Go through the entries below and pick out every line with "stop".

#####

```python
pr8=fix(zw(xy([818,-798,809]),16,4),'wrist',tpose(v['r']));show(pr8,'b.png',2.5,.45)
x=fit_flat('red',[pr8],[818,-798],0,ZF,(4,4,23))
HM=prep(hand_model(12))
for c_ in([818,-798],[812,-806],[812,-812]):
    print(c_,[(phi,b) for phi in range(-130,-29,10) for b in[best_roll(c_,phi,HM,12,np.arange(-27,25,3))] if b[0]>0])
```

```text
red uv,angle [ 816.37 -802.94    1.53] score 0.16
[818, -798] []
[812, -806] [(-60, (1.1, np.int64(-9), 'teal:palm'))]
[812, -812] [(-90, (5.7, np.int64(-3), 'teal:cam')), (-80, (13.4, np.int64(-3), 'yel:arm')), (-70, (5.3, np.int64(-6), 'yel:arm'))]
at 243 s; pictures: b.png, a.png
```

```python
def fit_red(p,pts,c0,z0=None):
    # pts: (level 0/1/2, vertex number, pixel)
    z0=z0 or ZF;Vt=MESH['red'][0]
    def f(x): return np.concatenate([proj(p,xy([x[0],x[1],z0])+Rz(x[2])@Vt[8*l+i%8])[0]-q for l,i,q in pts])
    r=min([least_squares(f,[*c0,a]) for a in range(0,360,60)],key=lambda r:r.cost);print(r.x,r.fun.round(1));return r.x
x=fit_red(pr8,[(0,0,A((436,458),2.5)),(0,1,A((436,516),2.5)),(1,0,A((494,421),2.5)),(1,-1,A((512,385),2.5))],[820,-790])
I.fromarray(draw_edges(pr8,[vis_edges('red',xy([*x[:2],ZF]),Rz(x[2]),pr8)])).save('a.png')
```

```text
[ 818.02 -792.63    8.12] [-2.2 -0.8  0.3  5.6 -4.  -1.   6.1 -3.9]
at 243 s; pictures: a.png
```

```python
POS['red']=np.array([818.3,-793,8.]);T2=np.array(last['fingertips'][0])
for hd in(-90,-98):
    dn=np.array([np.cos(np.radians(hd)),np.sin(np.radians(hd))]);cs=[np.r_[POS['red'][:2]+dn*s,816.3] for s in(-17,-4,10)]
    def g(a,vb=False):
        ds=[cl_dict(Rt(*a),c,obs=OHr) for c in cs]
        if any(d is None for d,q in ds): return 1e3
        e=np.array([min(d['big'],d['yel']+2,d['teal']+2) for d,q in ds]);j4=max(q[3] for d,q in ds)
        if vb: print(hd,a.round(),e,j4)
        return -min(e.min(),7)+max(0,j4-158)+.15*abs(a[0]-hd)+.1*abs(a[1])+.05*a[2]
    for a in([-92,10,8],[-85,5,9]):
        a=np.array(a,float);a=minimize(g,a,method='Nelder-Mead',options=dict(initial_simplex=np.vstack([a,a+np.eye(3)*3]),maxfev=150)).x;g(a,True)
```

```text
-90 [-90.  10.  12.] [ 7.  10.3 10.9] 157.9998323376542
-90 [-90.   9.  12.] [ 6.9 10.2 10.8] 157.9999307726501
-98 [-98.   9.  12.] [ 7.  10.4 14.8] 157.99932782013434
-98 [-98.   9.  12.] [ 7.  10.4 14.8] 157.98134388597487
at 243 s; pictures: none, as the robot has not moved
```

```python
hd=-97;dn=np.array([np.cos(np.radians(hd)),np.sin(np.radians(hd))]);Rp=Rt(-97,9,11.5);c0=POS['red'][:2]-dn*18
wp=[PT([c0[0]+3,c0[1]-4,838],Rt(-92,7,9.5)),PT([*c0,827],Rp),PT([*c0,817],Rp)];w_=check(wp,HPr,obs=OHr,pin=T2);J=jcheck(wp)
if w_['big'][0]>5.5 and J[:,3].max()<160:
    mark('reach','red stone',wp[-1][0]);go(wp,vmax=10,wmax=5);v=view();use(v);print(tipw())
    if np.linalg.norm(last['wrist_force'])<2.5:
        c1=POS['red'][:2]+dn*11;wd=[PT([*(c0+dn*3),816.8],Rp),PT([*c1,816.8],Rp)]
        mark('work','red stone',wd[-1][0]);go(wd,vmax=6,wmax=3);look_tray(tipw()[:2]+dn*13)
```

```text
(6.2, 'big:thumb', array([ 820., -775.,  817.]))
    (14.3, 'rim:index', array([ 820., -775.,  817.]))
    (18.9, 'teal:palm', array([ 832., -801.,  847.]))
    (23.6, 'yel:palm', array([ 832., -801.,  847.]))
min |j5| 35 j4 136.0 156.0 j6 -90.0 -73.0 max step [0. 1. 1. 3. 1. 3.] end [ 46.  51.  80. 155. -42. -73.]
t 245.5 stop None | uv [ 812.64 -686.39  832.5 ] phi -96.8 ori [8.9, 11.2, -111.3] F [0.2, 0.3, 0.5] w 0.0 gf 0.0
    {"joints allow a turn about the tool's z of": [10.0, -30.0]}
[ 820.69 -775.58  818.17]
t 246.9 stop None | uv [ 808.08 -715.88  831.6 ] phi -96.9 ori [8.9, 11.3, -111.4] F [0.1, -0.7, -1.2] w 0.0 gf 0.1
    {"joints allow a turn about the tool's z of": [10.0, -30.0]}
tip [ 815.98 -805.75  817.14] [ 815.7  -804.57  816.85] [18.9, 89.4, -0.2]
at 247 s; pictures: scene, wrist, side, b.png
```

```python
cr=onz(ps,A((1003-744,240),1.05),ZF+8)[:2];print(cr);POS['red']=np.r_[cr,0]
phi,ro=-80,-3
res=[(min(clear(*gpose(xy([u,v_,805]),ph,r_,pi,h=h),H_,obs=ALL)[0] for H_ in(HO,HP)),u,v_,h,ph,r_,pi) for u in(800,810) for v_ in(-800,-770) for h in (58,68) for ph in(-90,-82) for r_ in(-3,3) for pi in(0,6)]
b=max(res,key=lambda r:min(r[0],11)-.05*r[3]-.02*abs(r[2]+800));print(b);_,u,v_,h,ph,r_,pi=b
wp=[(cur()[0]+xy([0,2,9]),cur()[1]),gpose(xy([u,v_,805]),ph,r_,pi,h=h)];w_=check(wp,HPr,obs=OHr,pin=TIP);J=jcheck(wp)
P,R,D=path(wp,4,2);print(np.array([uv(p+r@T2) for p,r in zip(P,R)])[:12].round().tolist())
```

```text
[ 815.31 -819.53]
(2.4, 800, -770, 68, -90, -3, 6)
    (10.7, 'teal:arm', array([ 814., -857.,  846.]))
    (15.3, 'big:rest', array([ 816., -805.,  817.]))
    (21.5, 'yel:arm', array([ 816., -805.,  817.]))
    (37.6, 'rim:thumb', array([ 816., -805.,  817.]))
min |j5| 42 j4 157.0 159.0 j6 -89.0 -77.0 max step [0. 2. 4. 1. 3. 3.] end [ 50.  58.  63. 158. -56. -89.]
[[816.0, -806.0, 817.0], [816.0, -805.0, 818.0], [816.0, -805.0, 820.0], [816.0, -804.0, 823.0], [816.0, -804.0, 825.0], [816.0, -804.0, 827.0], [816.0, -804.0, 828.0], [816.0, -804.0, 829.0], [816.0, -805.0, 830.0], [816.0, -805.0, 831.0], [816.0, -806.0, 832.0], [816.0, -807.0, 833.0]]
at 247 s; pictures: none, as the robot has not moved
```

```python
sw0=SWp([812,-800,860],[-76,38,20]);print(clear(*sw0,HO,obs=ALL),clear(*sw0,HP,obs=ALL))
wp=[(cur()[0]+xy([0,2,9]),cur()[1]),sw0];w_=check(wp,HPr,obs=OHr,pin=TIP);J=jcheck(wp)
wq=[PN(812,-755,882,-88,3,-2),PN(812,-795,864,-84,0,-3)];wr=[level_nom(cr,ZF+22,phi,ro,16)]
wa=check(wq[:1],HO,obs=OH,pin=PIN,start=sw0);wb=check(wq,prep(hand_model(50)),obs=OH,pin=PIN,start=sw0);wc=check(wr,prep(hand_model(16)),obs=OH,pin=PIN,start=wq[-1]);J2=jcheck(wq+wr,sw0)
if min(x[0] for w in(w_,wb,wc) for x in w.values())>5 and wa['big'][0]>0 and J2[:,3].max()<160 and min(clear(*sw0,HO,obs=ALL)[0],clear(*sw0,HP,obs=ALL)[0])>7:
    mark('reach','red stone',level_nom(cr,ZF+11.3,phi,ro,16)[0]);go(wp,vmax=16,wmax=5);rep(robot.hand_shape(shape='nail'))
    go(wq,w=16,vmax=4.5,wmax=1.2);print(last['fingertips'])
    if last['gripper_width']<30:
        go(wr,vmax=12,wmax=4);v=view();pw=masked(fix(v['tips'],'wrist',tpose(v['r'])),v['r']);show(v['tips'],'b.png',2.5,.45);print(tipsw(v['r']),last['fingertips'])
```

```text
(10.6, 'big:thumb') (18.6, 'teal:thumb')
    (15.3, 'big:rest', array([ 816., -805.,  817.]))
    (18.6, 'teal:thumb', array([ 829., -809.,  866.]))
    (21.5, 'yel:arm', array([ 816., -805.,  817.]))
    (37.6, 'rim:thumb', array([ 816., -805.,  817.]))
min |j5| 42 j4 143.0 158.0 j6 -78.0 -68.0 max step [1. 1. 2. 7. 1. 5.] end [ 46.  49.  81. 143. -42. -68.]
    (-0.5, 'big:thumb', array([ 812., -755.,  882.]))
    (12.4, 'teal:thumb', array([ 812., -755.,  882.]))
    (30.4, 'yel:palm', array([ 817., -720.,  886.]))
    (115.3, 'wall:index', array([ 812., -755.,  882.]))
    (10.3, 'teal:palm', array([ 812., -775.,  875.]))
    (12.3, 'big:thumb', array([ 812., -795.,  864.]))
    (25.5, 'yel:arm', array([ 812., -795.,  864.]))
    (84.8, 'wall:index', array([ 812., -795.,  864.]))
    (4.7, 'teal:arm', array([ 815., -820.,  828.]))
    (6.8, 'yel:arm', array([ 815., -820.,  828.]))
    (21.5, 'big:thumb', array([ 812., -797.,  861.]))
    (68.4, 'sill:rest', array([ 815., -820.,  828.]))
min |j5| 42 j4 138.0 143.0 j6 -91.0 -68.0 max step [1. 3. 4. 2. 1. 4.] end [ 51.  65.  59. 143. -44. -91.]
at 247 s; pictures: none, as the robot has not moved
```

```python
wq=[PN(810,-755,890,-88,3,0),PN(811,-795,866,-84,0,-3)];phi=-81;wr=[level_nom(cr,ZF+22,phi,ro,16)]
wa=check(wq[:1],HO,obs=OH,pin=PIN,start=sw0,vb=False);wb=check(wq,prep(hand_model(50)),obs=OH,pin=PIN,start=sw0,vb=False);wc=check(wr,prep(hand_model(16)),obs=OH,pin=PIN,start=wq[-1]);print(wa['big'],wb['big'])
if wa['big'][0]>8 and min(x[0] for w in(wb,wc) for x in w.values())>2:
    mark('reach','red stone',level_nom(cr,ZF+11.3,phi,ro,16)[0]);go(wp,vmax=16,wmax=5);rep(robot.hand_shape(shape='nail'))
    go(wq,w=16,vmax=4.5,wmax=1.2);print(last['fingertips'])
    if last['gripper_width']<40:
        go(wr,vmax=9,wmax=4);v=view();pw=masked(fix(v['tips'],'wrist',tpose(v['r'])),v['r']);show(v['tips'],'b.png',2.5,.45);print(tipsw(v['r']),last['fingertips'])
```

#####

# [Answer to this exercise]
t 245.5 stop None | uv [ 812.64 -686.39  832.5 ] phi -96.8 ori [8.9, 11.2, -111.3] F [0.2, 0.3, 0.5] w 0.0 gf 0.0
t 246.9 stop None | uv [ 808.08 -715.88  831.6 ] phi -96.9 ori [8.9, 11.3, -111.4] F [0.1, -0.7, -1.2] w 0.0 gf 0.1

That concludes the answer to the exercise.